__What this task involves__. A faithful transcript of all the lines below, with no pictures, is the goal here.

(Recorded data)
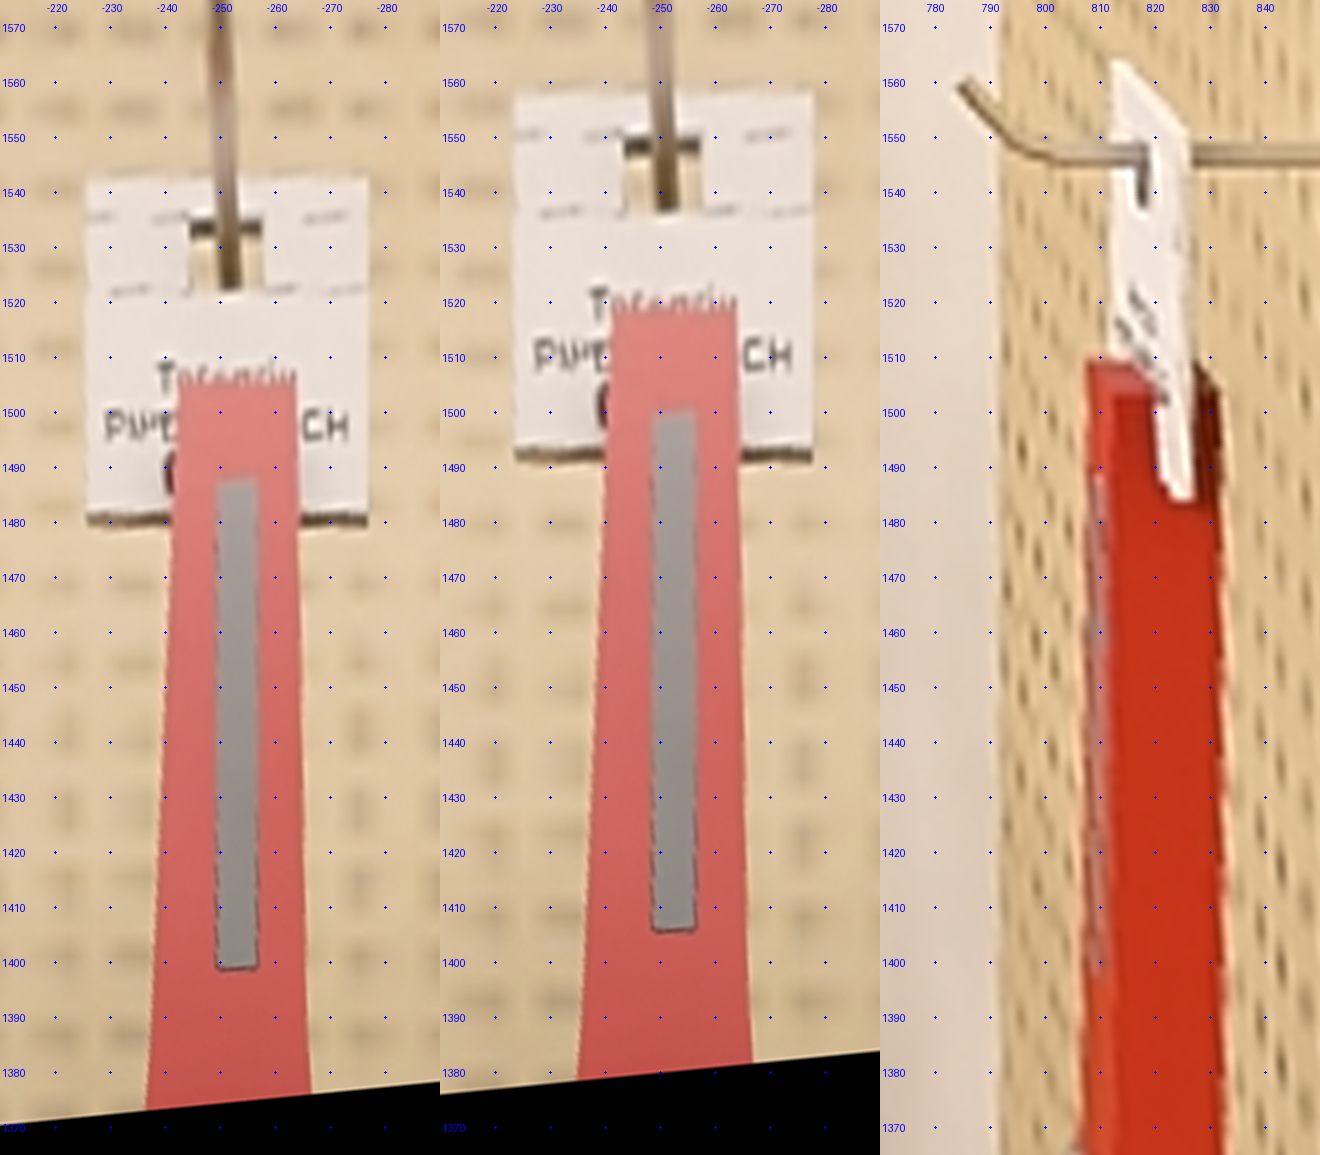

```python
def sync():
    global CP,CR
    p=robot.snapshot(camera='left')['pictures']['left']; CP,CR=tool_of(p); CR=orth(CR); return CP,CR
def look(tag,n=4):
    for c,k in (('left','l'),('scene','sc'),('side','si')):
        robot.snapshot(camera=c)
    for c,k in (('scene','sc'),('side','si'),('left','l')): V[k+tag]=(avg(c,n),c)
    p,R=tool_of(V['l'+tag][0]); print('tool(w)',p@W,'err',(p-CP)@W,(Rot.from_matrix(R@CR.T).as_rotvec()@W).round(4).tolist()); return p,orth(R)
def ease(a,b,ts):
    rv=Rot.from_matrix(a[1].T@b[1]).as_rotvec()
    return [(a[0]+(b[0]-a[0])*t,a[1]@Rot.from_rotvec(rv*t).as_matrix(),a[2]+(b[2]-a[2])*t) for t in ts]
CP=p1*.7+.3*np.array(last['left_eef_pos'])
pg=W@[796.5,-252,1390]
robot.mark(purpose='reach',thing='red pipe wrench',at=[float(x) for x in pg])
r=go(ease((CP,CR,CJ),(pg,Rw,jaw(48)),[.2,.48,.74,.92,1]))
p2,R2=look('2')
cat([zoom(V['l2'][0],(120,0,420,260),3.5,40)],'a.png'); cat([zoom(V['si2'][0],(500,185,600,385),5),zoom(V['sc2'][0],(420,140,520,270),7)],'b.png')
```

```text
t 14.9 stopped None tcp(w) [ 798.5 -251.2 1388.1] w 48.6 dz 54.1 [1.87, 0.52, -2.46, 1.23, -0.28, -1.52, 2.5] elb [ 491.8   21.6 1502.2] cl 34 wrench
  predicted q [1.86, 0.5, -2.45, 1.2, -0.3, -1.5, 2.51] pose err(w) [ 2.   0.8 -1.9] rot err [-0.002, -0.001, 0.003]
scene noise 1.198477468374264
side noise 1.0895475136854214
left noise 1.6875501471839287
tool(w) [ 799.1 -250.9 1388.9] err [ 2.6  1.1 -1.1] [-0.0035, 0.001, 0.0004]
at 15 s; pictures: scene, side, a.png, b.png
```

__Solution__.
```python
def sync():
    global CP,CR
    p=robot.snapshot(camera='left')['pictures']['left']; CP,CR=tool_of(p); CR=orth(CR); return CP,CR
def look(tag,n=4):
    for c,k in (('left','l'),('scene','sc'),('side','si')):
        robot.snapshot(camera=c)
    for c,k in (('scene','sc'),('side','si'),('left','l')): V[k+tag]=(avg(c,n),c)
    p,R=tool_of(V['l'+tag][0]); print('tool(w)',p@W,'err',(p-CP)@W,(Rot.from_matrix(R@CR.T).as_rotvec()@W).round(4).tolist()); return p,orth(R)
def ease(a,b,ts):
    rv=Rot.from_matrix(a[1].T@b[1]).as_rotvec()
    return [(a[0]+(b[0]-a[0])*t,a[1]@Rot.from_rotvec(rv*t).as_matrix(),a[2]+(b[2]-a[2])*t) for t in ts]
CP=p1*.7+.3*np.array(last['left_eef_pos'])
pg=W@[796.5,-252,1390]
robot.mark(purpose='reach',thing='red pipe wrench',at=[float(x) for x in pg])
r=go(ease((CP,CR,CJ),(pg,Rw,jaw(48)),[.2,.48,.74,.92,1]))
p2,R2=look('2')
cat([zoom(V['l2'][0],(120,0,420,260),3.5,40)],'a.png'); cat([zoom(V['si2'][0],(500,185,600,385),5),zoom(V['sc2'][0],(420,140,520,270),7)],'b.png')
```

```text
t 14.9 stopped None tcp(w) [ 798.5 -251.2 1388.1] w 48.6 dz 54.1 [1.87, 0.52, -2.46, 1.23, -0.28, -1.52, 2.5] elb [ 491.8   21.6 1502.2] cl 34 wrench
  predicted q [1.86, 0.5, -2.45, 1.2, -0.3, -1.5, 2.51] pose err(w) [ 2.   0.8 -1.9] rot err [-0.002, -0.001, 0.003]
scene noise 1.198477468374264
side noise 1.0895475136854214
left noise 1.6875501471839287
tool(w) [ 799.1 -250.9 1388.9] err [ 2.6  1.1 -1.1] [-0.0035, 0.001, 0.0004]
at 15 s; pictures: scene, side, a.png, b.png
```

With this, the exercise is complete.